Whereas few people have ever taken the
hologram plane theory
seriously, and the
pod-plane theory
was long ago rejected by most aspiring 9/11 activists, the
Pentagon no-jetliner theory
continues to detract from substantive evidence
implicating insiders in the attack.
The Morgan Reynolds Phenomenon
In mid-2005 a former Bush administration official,
Morgan Reynolds, gained notoriety by publishing an essay that
sandwiched grandiose ridicule of the accounts of the crashes of the
four jetliners
between imprecise summaries of evidence for the controlled demolition
of WTC 1, 2, and 7.
Titled Why Did the Trade Center Skyscrapers Collapse?,
the article was widely promoted, for the most part,
without any comment on its embedded no-jetliners message.

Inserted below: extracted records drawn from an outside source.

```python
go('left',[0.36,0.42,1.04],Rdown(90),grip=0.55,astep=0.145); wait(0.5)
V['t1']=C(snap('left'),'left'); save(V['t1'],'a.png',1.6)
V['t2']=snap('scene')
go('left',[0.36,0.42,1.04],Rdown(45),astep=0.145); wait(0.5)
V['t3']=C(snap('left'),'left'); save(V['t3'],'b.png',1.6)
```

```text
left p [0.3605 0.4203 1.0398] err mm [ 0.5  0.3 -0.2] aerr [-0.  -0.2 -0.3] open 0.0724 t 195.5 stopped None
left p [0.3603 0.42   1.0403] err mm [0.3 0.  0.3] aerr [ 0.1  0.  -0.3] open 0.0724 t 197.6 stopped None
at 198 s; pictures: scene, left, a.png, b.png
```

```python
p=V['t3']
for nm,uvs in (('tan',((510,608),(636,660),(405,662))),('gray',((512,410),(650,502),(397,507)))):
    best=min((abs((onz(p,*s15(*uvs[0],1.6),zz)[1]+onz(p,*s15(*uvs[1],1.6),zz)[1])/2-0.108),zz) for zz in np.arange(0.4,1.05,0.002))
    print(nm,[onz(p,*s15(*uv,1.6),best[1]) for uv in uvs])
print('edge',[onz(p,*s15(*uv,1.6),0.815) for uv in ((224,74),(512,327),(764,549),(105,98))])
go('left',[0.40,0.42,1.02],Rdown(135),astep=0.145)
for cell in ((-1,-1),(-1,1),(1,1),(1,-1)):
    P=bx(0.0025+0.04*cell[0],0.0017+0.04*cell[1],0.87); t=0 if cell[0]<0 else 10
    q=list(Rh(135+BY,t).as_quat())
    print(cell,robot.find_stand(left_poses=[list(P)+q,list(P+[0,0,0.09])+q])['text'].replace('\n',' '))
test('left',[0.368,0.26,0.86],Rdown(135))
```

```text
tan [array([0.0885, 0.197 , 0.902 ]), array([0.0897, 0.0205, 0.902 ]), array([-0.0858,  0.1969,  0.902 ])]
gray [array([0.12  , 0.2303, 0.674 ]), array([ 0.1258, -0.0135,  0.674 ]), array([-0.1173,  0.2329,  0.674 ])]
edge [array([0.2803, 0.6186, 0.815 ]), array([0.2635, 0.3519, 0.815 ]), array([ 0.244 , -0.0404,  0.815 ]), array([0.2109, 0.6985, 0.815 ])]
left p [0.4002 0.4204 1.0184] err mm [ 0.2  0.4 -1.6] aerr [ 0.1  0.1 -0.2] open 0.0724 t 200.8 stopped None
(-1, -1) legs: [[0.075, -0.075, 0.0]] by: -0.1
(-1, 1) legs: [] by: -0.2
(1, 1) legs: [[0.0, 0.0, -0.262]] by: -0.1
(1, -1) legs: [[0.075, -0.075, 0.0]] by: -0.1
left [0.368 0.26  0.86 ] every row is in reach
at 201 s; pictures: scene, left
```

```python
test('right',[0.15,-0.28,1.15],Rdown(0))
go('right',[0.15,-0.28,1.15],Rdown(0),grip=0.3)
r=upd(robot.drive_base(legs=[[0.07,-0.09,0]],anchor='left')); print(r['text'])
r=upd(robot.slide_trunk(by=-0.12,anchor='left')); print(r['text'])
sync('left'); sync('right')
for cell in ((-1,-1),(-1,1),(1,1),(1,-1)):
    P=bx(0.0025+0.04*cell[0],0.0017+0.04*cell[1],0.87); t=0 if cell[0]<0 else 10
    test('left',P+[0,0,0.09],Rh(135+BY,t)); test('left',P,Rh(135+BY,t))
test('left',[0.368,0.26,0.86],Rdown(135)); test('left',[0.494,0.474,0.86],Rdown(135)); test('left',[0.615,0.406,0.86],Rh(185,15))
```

Reynolds did not respond to the substance of the 911Research critique
of his article:
A Critical Review of Morgan Reynolds'
Why Did the Trade Center Skyscrapers Collapse?
,
and went on to promote his flawed analysis of the plane crashes
on venues like Coast to Coast and the Boulder Weekly.
His Boulder Weekly interview is the subject of
Boulder Weekly Trots Out Morgan Reynolds' Trojan Horse.
Even if Reynolds has only the best of intentions,
his inclusion of easily debunked arguments against the jetliner crashes
in his well-publicized article questioning the official account
of the World Trade Center disaster makes it function as a Trojan Horse.